(BP + DP)/2 = CP: Discrete global optimisation by concurrent propagation  Download event as icalendar

(Seminars)

13 June 2012

12noon - 1pm

Venue: Room 303.561, City Campus


Department of Computer Science seminar by G Gimel'farb, P Delmas, and R Nicolescu.

Classical discrete global optimisation algorithms: dynamic programming (DP) and belief propagation (BP), built around Bellman's Principle of Optimality, presume well-posed problems with unique solutions. Ill-posed problems, being the most common in practice, are regularised to restore well-posedness. However, typical in a majority of applications heuristic regularisation does not guarantee that a set of multiple solutions for the same optimum is really reduced to a single solution. In the case of an ill-posed problem DP selects an arbitrary solution out of the set, but may not detect the ill-posedness, whereas BP detects the ill-posedness, but may not return the optimal solution.
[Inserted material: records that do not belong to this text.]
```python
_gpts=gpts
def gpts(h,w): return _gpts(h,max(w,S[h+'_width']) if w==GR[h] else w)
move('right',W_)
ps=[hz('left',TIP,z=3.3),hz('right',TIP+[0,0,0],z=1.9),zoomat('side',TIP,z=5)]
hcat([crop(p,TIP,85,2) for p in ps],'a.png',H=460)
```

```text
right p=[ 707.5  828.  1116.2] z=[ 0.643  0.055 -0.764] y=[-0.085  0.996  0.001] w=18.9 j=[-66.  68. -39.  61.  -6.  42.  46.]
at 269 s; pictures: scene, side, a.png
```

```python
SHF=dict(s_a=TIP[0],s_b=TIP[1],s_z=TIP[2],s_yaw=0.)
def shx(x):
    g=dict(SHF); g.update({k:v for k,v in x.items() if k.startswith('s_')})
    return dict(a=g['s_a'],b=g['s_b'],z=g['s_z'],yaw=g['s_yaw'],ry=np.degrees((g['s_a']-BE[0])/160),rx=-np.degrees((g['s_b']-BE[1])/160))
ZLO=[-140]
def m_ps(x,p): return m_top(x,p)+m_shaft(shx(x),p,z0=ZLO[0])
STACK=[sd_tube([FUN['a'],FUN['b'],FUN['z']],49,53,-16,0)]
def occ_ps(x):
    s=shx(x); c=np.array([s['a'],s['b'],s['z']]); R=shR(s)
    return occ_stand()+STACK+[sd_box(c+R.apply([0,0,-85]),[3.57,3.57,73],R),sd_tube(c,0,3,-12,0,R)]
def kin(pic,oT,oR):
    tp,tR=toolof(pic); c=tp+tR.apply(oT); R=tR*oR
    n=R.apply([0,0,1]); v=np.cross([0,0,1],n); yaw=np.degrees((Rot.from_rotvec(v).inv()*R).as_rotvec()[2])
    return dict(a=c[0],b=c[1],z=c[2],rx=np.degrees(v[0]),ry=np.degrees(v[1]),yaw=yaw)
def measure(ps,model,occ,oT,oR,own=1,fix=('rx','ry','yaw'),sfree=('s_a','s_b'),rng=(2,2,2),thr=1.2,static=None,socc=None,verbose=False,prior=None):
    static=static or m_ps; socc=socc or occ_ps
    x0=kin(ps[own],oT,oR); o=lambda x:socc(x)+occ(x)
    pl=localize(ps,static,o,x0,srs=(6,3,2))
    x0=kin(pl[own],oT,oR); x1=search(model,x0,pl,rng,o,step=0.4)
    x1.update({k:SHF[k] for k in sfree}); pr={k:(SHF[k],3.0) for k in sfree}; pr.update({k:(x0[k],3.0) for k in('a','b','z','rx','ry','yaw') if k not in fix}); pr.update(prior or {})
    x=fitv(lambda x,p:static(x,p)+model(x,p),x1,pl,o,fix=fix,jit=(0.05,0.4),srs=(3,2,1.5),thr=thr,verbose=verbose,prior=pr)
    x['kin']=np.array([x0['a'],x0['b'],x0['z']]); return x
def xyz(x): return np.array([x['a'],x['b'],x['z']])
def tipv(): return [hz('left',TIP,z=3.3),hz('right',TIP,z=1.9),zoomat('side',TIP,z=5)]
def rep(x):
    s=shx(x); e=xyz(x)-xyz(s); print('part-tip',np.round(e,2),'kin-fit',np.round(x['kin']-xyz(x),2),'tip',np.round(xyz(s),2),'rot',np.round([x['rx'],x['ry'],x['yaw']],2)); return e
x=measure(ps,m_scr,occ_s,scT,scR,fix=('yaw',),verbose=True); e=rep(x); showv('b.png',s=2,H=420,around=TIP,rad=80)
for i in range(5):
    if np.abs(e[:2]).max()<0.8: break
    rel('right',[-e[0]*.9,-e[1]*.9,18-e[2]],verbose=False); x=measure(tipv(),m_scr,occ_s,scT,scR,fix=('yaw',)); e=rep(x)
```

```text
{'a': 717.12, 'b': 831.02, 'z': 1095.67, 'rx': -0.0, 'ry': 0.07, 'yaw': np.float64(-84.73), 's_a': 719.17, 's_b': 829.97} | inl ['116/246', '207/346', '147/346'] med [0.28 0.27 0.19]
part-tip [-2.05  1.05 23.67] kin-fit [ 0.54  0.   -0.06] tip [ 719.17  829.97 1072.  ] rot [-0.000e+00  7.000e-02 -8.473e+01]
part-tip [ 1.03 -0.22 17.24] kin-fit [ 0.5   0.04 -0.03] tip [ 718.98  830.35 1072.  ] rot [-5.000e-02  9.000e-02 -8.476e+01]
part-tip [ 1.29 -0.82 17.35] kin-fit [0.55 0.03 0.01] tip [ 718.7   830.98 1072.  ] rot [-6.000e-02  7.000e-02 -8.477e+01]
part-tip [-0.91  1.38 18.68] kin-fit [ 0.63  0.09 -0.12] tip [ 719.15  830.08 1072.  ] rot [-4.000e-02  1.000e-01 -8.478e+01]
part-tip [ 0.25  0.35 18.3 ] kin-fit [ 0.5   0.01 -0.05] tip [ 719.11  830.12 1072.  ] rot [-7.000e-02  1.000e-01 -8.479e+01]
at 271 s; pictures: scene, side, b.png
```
We propose an alternative, called concurrent propagation (CP) , which combines basic BP and DP ideas and extends DP towards solving both well- and ill-posed problems. The CP determines whether the problem is well- or ill-posed, returns the unique solution of the former, and stores implicitly the entire set of solutions of the latter, while returns the two "most distant" optimal solutions, which can be considered as an envelope of the set. Structural analysis of the set stored could be used eg for developing or improving regularization of the problem. All the three algorithms: BP, CP, and DP - are of the same low time complexity and have similar space complexities. Some advantages of the CP are illustrated in application to the intrinsically ill-posed computational stereovision problem.

Patrice Delmas joined the Department of Computer Science at The University of Auckland in 2001. He holds a PhD from the National Polytechnic Institute Grenoble, France. He has been a convener for the annual Image and Vision Computing New Zealand Conference in 2006 and 2011, and is a winner of the 2011 $100K Spark Entrepreneurial Challenge award.

Georgy Gimel'farb joined the Department of Computer Science at The University of Auckland in 1997. He holds a PhD from the Institute of Cybernetics of the Academy of Sciences of Ukraine, Kiev, Ukraine, and a DSc (Eng) from the Higher Certifying Commission of the USSR, Moscow. He has been a track (2008) and an area chair (2010) of the biannual IAPR International Conference on Pattern Recognition and is a coorganiser of the biannual Joint IAPR International Workshops on Statistical, Syntactic, and Structural Pattern Recognition (S+SSPR 2012).

Patrice and Georgy are co-founders of Intelligent Vision Systems Lab and (together with John Morris) Photogrammetric Lab at the department,

Radu Nicolescu joined the Department of Computer Science at The University of Auckland in 1994. He holds a Doctor in Mathematics (PhD) from the University of Bucharest, Romania. He is a director of the Communication and Information Technology research group, CITR, and has initiated (together with Michael Dinneen) the Parallel and Distributed Computing research profile. Radu was an invited speaker at the 12th International Conference on Membrane Computing, CMC 2011.